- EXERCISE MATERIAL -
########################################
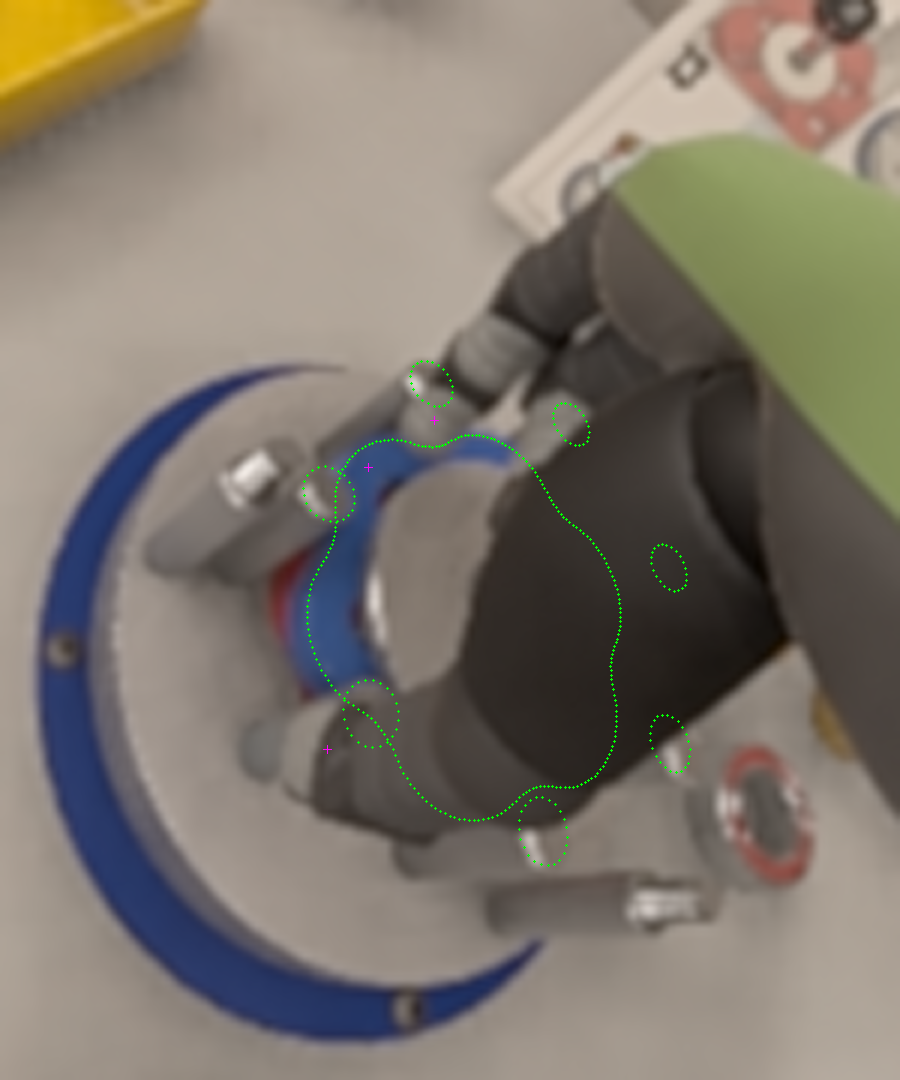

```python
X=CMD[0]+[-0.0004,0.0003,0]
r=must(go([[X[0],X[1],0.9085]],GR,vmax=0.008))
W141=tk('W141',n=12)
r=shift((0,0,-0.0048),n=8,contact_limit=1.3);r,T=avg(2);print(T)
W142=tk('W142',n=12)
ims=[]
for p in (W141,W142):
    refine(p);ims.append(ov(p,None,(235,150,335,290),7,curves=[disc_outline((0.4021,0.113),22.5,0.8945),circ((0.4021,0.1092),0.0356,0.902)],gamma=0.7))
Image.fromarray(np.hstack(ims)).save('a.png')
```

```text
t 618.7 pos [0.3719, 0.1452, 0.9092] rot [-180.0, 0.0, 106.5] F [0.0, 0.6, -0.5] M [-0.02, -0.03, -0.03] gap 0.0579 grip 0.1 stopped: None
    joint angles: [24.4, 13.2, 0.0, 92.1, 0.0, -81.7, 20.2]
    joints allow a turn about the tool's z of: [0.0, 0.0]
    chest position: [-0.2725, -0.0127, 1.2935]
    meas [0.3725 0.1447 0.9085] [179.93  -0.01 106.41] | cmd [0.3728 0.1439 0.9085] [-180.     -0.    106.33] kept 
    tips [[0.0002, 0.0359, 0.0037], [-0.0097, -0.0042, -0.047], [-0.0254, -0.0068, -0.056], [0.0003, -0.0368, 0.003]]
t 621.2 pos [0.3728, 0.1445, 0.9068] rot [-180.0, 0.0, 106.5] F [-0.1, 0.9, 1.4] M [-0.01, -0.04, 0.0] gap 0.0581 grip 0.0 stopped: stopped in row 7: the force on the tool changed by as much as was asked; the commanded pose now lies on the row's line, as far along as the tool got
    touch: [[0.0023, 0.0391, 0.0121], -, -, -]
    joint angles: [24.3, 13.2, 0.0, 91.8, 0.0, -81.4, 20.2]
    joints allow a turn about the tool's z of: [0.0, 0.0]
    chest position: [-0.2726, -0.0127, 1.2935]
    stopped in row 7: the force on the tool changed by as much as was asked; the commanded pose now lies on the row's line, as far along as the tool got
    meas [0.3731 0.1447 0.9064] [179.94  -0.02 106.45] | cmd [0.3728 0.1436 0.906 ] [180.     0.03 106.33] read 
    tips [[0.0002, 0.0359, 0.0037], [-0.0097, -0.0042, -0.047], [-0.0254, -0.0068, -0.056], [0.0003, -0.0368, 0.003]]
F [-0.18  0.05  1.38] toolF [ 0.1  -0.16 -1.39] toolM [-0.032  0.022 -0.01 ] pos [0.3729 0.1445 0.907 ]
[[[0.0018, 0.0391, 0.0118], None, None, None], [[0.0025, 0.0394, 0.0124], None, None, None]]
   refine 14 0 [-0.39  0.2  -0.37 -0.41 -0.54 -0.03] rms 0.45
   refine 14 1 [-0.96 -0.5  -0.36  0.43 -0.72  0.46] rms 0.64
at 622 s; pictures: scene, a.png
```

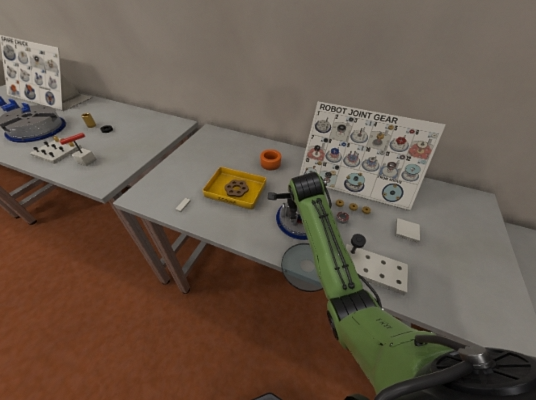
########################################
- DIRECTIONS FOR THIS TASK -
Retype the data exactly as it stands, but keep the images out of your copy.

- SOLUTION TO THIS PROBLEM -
```python
X=CMD[0]+[-0.0004,0.0003,0]
r=must(go([[X[0],X[1],0.9085]],GR,vmax=0.008))
W141=tk('W141',n=12)
r=shift((0,0,-0.0048),n=8,contact_limit=1.3);r,T=avg(2);print(T)
W142=tk('W142',n=12)
ims=[]
for p in (W141,W142):
    refine(p);ims.append(ov(p,None,(235,150,335,290),7,curves=[disc_outline((0.4021,0.113),22.5,0.8945),circ((0.4021,0.1092),0.0356,0.902)],gamma=0.7))
Image.fromarray(np.hstack(ims)).save('a.png')
```

```text
t 618.7 pos [0.3719, 0.1452, 0.9092] rot [-180.0, 0.0, 106.5] F [0.0, 0.6, -0.5] M [-0.02, -0.03, -0.03] gap 0.0579 grip 0.1 stopped: None
    joint angles: [24.4, 13.2, 0.0, 92.1, 0.0, -81.7, 20.2]
    joints allow a turn about the tool's z of: [0.0, 0.0]
    chest position: [-0.2725, -0.0127, 1.2935]
    meas [0.3725 0.1447 0.9085] [179.93  -0.01 106.41] | cmd [0.3728 0.1439 0.9085] [-180.     -0.    106.33] kept 
    tips [[0.0002, 0.0359, 0.0037], [-0.0097, -0.0042, -0.047], [-0.0254, -0.0068, -0.056], [0.0003, -0.0368, 0.003]]
t 621.2 pos [0.3728, 0.1445, 0.9068] rot [-180.0, 0.0, 106.5] F [-0.1, 0.9, 1.4] M [-0.01, -0.04, 0.0] gap 0.0581 grip 0.0 stopped: stopped in row 7: the force on the tool changed by as much as was asked; the commanded pose now lies on the row's line, as far along as the tool got
    touch: [[0.0023, 0.0391, 0.0121], -, -, -]
    joint angles: [24.3, 13.2, 0.0, 91.8, 0.0, -81.4, 20.2]
    joints allow a turn about the tool's z of: [0.0, 0.0]
    chest position: [-0.2726, -0.0127, 1.2935]
    stopped in row 7: the force on the tool changed by as much as was asked; the commanded pose now lies on the row's line, as far along as the tool got
    meas [0.3731 0.1447 0.9064] [179.94  -0.02 106.45] | cmd [0.3728 0.1436 0.906 ] [180.     0.03 106.33] read 
    tips [[0.0002, 0.0359, 0.0037], [-0.0097, -0.0042, -0.047], [-0.0254, -0.0068, -0.056], [0.0003, -0.0368, 0.003]]
F [-0.18  0.05  1.38] toolF [ 0.1  -0.16 -1.39] toolM [-0.032  0.022 -0.01 ] pos [0.3729 0.1445 0.907 ]
[[[0.0018, 0.0391, 0.0118], None, None, None], [[0.0025, 0.0394, 0.0124], None, None, None]]
   refine 14 0 [-0.39  0.2  -0.37 -0.41 -0.54 -0.03] rms 0.45
   refine 14 1 [-0.96 -0.5  -0.36  0.43 -0.72  0.46] rms 0.64
at 622 s; pictures: scene, a.png
```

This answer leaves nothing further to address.